Doch der MELD-Score differenziert nicht genau genug. "Immer wieder versterben Zirrhose-Patienten, die es wegen eines unkritischen Scores gar nicht auf die Transplantationsliste geschafft haben", sagt Bettina Rezori. Die Assistenzärztin der Anästhesie hat in der Abteilung für Innere Medizin 1 des Universitätsklinikums Bonn über ein Blutprotein promoviert, das das eventuell ändern könnte. Die Rede ist vom so genannten "Tumor-Nekrose-Faktor", einem Signalmolekül, das die Immunabwehr zu Höchstleistungen anspornt. "Das funktioniert so gut, dass die alarmierten Abwehrzellen selbst Tumoren angreifen und zerstören können - daher auch der Name", erklärt Dr. Christoph Reichel. Der Direktor des Reha-Zentrums Bad Brückenau und Privatdozent an der Bonner Medizinischen Fakultät hat Bettina Rezoris Doktorarbeit betreut.

Bei einer Leberzirrhose setzt der Körper permanent Tumor-Nekrose-Faktor frei. Das Immunsystem läuft dadurch dauerhaft auf Hochtouren - eine nicht unbedingt erwünschte Reaktion: Denn mit der Zeit wird die Leber durch den Angriff der körpereigenen Streitkräfte noch weiter geschädigt. Wer viel Tumor-Nekrose-Faktor ausschüttet, ist daher möglicherweise besonders anfällig für ein tödliches Organversagen. "Der Tumor-Nekrose-Faktor selbst eignet sich aus diversen Gründen aber nicht allzu gut für einen Bluttest", sagt Reichel.

Die Mediziner gingen in ihrer Studie daher einen indirekten Weg: Der Tumor-Nekrose-Faktor dockt nämlich an einen Rezeptor auf der Oberfläche bestimmter Zellen an. Das ist gewissermaßen der Startschuss zur verstärkten Immunreaktion. Der Rezeptor (sTNF-R75) samt seiner Fracht hat dann seine Schuldigkeit getan: Er wird von der Zelle ins Blut entsorgt und über die Nieren ausgeschieden. "Wir messen daher die Konzentration von sTNF-R75 im Blut", erklärt Reichel. "Denn auch die steigt bei Leberschädigungen an."

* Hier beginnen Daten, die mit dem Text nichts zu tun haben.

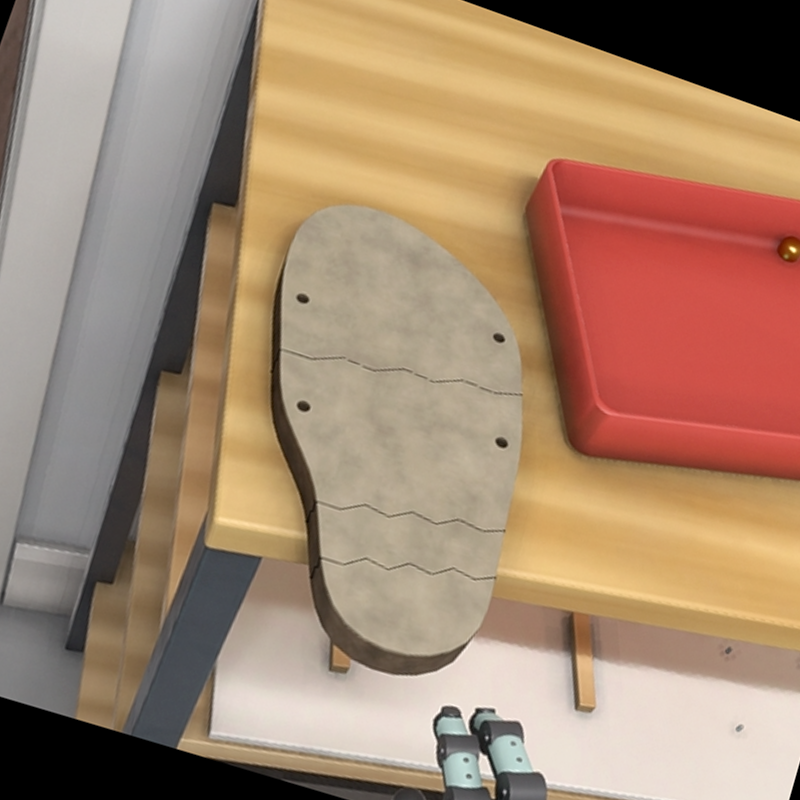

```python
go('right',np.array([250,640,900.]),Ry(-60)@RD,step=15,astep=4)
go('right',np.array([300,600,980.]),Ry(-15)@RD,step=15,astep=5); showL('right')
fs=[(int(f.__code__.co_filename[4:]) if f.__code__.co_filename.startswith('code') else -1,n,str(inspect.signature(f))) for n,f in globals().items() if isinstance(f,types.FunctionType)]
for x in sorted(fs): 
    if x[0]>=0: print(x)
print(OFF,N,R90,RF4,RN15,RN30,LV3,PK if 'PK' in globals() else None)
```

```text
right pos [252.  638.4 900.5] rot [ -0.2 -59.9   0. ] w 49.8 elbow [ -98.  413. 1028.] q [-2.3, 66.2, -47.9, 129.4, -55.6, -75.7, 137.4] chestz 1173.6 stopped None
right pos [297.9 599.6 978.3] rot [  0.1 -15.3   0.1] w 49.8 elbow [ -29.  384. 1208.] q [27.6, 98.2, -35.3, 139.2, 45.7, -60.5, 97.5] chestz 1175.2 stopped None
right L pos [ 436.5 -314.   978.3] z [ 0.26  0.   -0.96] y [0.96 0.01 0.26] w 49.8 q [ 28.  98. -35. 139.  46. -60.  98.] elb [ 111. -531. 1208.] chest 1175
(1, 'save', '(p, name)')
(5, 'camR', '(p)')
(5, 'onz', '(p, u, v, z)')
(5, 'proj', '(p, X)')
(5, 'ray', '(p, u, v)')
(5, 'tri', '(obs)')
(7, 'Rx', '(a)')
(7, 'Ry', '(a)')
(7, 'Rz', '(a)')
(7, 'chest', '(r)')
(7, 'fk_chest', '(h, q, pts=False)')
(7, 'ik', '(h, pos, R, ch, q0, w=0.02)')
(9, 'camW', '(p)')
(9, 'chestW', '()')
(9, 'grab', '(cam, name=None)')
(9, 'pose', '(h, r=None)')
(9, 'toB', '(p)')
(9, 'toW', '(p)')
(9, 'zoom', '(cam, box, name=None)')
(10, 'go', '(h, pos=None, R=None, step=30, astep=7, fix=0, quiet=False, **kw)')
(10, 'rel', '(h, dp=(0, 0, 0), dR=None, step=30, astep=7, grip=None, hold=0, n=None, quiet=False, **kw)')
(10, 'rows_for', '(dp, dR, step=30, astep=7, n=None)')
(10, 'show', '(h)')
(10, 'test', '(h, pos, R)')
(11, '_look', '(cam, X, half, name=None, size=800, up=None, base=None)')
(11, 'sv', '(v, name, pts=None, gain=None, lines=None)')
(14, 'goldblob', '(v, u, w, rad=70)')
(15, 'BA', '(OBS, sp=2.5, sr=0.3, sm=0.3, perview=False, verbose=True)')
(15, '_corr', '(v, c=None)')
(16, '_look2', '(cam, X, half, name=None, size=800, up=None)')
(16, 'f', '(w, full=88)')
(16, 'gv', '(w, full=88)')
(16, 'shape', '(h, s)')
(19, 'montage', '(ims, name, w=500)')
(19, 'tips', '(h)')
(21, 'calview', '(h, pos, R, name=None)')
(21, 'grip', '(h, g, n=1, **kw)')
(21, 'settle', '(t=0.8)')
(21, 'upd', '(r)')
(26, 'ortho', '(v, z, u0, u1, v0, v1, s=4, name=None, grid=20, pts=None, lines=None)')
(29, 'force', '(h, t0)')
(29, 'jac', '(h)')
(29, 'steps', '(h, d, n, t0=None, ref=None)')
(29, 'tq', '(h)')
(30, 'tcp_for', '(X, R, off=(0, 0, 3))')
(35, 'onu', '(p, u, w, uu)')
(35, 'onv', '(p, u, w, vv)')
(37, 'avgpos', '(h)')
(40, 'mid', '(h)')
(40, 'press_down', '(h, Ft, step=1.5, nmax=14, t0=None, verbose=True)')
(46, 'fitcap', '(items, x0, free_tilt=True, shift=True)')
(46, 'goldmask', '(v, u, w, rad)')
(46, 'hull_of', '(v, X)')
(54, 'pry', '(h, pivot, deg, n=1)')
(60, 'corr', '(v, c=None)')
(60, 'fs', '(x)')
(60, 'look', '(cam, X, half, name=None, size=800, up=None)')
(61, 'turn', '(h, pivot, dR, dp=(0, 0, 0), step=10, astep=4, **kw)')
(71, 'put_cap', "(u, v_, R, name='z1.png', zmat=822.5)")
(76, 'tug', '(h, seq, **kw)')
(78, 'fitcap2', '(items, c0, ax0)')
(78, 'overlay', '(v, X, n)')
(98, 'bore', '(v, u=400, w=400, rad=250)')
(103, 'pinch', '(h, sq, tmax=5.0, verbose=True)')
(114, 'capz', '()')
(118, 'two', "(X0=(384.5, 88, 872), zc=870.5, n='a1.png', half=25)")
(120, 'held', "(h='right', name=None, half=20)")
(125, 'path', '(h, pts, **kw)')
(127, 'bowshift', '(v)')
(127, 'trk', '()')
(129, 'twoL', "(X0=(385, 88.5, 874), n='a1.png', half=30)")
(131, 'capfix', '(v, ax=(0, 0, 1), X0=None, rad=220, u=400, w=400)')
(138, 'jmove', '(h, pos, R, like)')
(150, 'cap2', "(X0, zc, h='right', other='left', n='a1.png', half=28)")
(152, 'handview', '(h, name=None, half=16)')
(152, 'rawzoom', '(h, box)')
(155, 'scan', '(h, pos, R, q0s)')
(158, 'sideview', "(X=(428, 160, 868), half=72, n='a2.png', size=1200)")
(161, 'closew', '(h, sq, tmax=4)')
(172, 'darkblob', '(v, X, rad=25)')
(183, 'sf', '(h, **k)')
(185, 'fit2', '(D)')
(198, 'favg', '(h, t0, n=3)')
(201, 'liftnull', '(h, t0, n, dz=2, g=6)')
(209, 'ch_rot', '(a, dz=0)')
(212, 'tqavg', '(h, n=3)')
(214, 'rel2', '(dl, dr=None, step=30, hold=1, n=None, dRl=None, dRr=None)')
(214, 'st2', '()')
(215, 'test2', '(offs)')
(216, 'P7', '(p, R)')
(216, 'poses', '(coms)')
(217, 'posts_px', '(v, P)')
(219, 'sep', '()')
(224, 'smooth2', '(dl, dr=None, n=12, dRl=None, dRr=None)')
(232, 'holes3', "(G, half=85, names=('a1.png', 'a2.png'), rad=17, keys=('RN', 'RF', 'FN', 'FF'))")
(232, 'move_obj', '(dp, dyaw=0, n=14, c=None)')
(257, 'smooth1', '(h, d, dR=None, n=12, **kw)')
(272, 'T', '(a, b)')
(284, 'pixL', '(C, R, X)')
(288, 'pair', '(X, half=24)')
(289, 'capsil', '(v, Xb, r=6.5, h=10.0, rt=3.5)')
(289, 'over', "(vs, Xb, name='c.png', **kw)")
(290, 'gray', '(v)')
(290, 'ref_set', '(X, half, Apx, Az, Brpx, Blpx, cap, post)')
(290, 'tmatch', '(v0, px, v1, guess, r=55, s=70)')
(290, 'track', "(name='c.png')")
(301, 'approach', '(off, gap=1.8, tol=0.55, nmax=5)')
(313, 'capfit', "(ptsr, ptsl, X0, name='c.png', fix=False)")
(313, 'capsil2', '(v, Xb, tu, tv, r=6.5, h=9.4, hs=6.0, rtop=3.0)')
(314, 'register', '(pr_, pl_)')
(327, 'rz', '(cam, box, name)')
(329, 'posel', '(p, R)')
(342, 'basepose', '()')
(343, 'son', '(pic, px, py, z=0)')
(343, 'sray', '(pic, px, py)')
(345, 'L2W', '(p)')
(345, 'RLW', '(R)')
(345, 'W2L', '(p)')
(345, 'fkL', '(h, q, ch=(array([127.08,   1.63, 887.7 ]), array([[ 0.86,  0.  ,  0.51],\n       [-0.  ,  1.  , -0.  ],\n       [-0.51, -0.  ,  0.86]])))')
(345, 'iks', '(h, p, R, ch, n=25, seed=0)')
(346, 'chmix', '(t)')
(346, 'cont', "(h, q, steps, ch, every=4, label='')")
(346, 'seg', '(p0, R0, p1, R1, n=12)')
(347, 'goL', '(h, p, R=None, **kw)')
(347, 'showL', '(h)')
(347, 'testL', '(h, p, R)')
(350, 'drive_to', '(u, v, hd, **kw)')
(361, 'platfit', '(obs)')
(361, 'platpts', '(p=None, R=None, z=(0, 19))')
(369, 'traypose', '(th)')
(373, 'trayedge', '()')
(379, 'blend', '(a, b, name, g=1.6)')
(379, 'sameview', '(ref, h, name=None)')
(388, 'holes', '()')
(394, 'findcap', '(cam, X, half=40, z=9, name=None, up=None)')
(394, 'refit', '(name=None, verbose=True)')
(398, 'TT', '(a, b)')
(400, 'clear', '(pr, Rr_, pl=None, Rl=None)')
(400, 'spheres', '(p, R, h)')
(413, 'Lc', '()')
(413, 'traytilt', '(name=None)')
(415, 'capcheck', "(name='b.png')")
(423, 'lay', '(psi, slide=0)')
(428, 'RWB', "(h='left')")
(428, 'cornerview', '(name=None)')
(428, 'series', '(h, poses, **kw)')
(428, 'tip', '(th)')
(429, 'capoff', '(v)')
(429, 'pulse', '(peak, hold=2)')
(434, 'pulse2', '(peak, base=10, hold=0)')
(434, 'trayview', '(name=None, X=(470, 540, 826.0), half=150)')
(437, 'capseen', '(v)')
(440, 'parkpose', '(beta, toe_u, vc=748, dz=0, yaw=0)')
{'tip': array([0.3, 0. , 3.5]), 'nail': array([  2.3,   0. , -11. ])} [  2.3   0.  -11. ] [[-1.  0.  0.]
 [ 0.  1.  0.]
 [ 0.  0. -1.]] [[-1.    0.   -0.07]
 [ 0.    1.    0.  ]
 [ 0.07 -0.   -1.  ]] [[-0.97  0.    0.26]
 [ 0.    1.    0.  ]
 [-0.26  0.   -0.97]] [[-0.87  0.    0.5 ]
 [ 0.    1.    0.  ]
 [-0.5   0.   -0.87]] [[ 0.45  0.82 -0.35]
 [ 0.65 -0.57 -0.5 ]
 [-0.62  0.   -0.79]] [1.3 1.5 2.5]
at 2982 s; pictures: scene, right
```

Die Mediziner untersuchten in ihrer zweijährigen Studie 92 Patienten mit Leberzirrhose. Nur sieben von ihnen konnte in dieser Zeit eine Spenderleber transplantiert werden. Als Entscheidungskriterium für die Dringlichkeit diente den Ärzten der MELD-Score. 44 weitere Patienten starben, ohne dass ihnen ein Ersatzorgan angeboten werden konnte. Bei 11 von ihnen war der MELD-Score unkritisch gewesen. Der sTNF-R75-Spiegel hatte sie dagegen korrekt als Risiko-Patienten ausgewiesen. Umgekehrt hätte der MELD-Score 18 der überlebenden Patienten als gefährdet eingestuft. Sieben von ihnen wiesen jedoch einen unkritischen sTNF-R75-Spiegel auf.

Allerdings kann die sTNF-R75-Menge beispielsweise auch bei einer verminderten Nierenfunktion ansteigen - und zwar selbst dann, wenn die Leber noch nicht weitreichend geschädigt ist. "In Verbindung mit dem MELD-Score ist der sTNF-R75-Spiegel jedoch gut geeignet, um das Sterberisiko von Patienten mit Leberzirrhose genauer abzuschätzen", fasst Bettina Rezori die Ergebnisse zusammen. "Für die Entscheidung, wer ein Spenderorgan wirklich dringend benötigt und wer vielleicht noch warten kann, ist das eine extrem wichtige Information."